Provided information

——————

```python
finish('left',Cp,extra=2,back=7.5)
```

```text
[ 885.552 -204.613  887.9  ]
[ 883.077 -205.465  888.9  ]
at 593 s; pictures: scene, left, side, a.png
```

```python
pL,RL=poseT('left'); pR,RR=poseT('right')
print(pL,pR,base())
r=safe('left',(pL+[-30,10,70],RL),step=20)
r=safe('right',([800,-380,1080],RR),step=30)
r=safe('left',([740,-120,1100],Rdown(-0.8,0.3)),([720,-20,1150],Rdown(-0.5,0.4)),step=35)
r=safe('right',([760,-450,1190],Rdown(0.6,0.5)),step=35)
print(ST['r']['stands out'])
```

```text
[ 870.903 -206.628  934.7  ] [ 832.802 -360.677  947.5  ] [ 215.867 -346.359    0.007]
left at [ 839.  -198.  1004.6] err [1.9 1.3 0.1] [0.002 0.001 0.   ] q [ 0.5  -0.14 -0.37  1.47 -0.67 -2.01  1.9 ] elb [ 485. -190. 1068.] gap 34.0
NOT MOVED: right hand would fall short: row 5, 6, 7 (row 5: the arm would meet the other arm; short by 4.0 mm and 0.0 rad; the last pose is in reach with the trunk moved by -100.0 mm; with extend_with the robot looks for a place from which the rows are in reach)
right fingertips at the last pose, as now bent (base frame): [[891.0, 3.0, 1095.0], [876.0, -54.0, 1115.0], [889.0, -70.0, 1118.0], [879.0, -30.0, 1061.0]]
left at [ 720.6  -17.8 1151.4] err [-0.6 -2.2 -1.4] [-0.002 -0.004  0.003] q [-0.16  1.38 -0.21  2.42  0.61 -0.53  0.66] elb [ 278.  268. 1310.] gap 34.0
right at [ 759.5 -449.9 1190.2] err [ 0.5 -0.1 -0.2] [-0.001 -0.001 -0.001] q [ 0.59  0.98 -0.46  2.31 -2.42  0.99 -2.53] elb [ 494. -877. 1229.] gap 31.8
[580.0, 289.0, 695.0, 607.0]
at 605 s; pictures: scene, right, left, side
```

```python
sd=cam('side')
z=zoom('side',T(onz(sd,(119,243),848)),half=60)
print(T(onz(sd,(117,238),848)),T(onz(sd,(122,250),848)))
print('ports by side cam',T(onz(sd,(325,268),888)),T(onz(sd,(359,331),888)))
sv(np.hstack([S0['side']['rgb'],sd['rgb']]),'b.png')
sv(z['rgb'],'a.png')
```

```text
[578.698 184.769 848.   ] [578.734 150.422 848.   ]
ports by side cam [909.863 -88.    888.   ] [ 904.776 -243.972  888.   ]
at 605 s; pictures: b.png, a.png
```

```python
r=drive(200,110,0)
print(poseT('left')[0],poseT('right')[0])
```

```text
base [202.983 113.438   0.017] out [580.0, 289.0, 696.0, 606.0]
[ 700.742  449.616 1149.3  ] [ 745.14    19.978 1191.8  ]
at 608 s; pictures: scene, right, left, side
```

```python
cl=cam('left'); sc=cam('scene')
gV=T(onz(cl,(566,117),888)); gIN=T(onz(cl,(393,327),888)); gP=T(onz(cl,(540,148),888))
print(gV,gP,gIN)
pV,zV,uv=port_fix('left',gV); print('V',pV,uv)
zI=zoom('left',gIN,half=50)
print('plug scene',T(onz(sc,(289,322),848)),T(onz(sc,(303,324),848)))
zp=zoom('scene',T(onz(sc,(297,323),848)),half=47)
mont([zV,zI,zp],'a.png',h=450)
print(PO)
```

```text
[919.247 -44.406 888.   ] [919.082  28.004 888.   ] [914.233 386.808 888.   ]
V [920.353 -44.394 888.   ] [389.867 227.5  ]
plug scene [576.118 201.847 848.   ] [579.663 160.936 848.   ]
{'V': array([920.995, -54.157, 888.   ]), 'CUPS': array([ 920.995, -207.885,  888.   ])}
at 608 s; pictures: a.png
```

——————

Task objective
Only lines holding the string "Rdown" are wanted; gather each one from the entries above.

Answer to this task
r=safe('left',([740,-120,1100],Rdown(-0.8,0.3)),([720,-20,1150],Rdown(-0.5,0.4)),step=35)
r=safe('right',([760,-450,1190],Rdown(0.6,0.5)),step=35)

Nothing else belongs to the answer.